1. Introduction

Procalcitonin (PCT) is the 116-amino prehormone of calcitonin that is normally synthesized and then secreted in bloodstream by the parafollicular C-cells of the thyroid in response to hypercalcemia. Under normal conditions, the produced PCT is almost entirely converted to its mature form, calcitonin, before entering the systemic circulation [1,2,3]. Thus, in healthy individuals, PCT is typically not detectable [3]. On the other hand, in systemic inflammation caused by bacterial infection, serum PCT levels are markedly elevated, through an alternative biologic pathway where non-thyroid tissue types, such as spleen, kidney, liver, pancreas, colon, brain and lungs, produce PCT [3,4,5]. Tissue cells are activated/triggered by cytokine-like stimulation factors (lipopolysaccharides, proinflammatory cytokines and endotoxins) and lack the ability to convert PCT to calcitonin [2,6]. As a result, PCT enters systemic circulation, causing a remarkable increase in serum levels [4,5,7].

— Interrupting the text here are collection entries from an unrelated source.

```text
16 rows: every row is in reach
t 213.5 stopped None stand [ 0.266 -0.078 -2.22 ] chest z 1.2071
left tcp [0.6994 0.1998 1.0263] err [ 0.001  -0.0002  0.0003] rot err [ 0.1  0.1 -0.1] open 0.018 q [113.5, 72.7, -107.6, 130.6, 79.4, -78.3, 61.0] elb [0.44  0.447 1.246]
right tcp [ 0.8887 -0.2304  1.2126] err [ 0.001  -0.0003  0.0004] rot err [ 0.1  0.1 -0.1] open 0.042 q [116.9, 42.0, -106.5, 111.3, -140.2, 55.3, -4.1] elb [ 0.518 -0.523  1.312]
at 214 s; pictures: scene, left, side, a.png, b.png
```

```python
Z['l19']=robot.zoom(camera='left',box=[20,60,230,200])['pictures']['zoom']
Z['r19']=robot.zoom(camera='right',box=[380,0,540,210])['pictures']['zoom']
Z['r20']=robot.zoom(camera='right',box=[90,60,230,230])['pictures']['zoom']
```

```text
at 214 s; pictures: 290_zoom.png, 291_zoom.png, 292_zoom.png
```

In recent years, procalcitonin has emerged as a useful biomarker for the diagnosis of sepsis and bacterial infection [8]. Its specificity is superior to that of other common laboratory parameters such as leukocytosis, increased band cells and C-reactive protein (CRP), since serum PCT levels may increase within a few hours of inflammation and they typically reach their peak within 24 to 48 h [9,10]. In addition to bacterial infection and sepsis, increased serum PCT levels have been detected in patients with severe systemic fungal or parasitic infection, whereas viral infections are only moderately or not at all associated with PCT elevations. This is mainly attributed to cytokines produced in viral infections that block Tumor Necrosis Factor TNF-a production [9,11]. Consequently, serum PCT levels represent a useful and effective biomarker in the differentiation of bacterial from viral infections [1]. Moreover, elevated PCT may be correlated with the severity of multiple organ dysfunction syndrome, secondary to systemic inflammation and can be used in treatment monitoring and patients’ clinical follow-up [10,12].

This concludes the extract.